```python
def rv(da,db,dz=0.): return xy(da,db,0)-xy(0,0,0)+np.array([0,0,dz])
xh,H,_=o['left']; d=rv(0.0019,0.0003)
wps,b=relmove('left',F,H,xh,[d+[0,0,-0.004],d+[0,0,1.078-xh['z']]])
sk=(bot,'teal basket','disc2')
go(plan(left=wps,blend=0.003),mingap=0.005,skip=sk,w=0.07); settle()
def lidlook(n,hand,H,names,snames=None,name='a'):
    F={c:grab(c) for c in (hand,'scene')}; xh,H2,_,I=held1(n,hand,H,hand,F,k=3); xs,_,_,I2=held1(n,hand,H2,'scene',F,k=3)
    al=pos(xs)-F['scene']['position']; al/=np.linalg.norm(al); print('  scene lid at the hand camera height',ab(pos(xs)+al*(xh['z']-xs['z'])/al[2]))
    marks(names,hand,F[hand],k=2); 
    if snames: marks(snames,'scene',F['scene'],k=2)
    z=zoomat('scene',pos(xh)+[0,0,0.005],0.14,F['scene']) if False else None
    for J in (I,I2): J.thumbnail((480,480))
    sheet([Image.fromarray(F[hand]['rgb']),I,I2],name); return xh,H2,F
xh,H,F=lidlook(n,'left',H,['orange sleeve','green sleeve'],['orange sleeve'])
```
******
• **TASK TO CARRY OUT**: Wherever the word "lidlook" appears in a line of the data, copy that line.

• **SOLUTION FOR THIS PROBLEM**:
def lidlook(n,hand,H,names,snames=None,name='a'):
xh,H,F=lidlook(n,'left',H,['orange sleeve','green sleeve'],['orange sleeve'])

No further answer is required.